Thin grey steam billowed from the silver canteen I held close to my face. I watched the taxi ahead of us and tried to gage the best time to take a sip. It wasn’t really working; I kept spilling hot tea on my face.

My shoulder still hurt a little from walking into the glass hotel entrance door on our way out. I don’t think anyone saw.

I can’t handle waking up in the dark.

We got up at 4am to catch our flight from Barcelona to the coastal city of Irun, where the Northern trail of El Camino begins.

From the plane, Irun’s airport at sunrise

The Northwestern city of Irun from above

We thought we might wait a day before starting the walk, with all the jet lag and the waking up in the dark and all, but the novelty and the beauty of Irun was energizing.

So…where do we start?

We took a bus from the airport into the city, went to far, and walked half a mile backward to the train station where our Northern Camino Trail guide book said the walk would start.

Long story short, we wandered around the tiny town for a couple of hours, asking questions of people who didn’t seem to know this pilgrimage existed.

The language barrier didn’t help. For the most part, people don’t speak English. They speak to you in rapid Spanish and it takes me hours to catch up.

It wasn’t until we were two miles into the trail when I finally understood the directions the guy at the train station was trying to give. Or that I had burst into a bar and asked its 10am clientele  if they knew the way of St. James.

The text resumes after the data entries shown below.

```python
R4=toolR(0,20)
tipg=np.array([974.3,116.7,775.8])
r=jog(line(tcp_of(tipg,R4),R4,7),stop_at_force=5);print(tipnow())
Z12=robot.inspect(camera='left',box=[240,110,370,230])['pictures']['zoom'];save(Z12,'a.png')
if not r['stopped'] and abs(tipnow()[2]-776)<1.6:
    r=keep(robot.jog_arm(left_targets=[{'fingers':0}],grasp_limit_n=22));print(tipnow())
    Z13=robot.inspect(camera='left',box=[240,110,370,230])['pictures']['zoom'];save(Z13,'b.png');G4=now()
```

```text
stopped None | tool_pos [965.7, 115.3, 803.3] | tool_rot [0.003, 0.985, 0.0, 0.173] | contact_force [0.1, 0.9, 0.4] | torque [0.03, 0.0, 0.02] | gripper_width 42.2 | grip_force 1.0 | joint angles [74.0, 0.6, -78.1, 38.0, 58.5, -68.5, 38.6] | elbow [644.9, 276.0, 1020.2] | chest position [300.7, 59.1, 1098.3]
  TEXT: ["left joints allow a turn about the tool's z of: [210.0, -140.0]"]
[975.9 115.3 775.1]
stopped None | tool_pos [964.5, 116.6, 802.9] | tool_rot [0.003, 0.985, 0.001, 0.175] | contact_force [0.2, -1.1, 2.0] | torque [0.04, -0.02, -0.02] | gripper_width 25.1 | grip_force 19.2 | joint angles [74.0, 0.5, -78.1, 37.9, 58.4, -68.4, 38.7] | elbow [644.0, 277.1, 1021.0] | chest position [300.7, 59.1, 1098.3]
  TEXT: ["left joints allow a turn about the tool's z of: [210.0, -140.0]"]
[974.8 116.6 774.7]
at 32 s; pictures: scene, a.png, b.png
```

My Spanish is embarrassing.

But at some point, everything started to come together. We passed two smelly guys with giant backpacks and a giant, shaggy dog. I heard one of them say, “Camino” as they passed us.

I ran back, “Perdon,” I called, “Perdon, perdon?”

One of them finally turned back.

“Um, sabes donde esta el comenzar de…El Camino?”

“No Spanish,” he said. “French.”

“Oh…Ou est la…El Camino?”

He pointed us down a road we had walked past four times that morning.

The pilgrim hostel where we could finally get some direction and the pilgrim passport we needed wasn’t set to open until four, but just as we were about to walk away from it, our angel dressed as an old man in tope entered the scene and spoke in rapid Spanish.
He let us in and gave us the passports and a map.

We walked outside and the colors were back. Blue and green and yellow and red. It was supposed to rain, but it was 70 degrees and sunny. Butterflies danced in the air around us, birds sang, cars stopped to let us cross the road. We walked in a blissful, jet-lagged stupor and followed the yellow arrows.

After seven miles, my hips were sore from the weight of the backpack, my legs and feet were yelling at me, my back ached.

But we had only gone seven miles.

We finally made it to another town. Pasajes de San Juan, a port city founded almost a thousand years ago, where Basque flags beat in the wind from windows. We sat down for tea and watched the kids play with scooters and drones in the square.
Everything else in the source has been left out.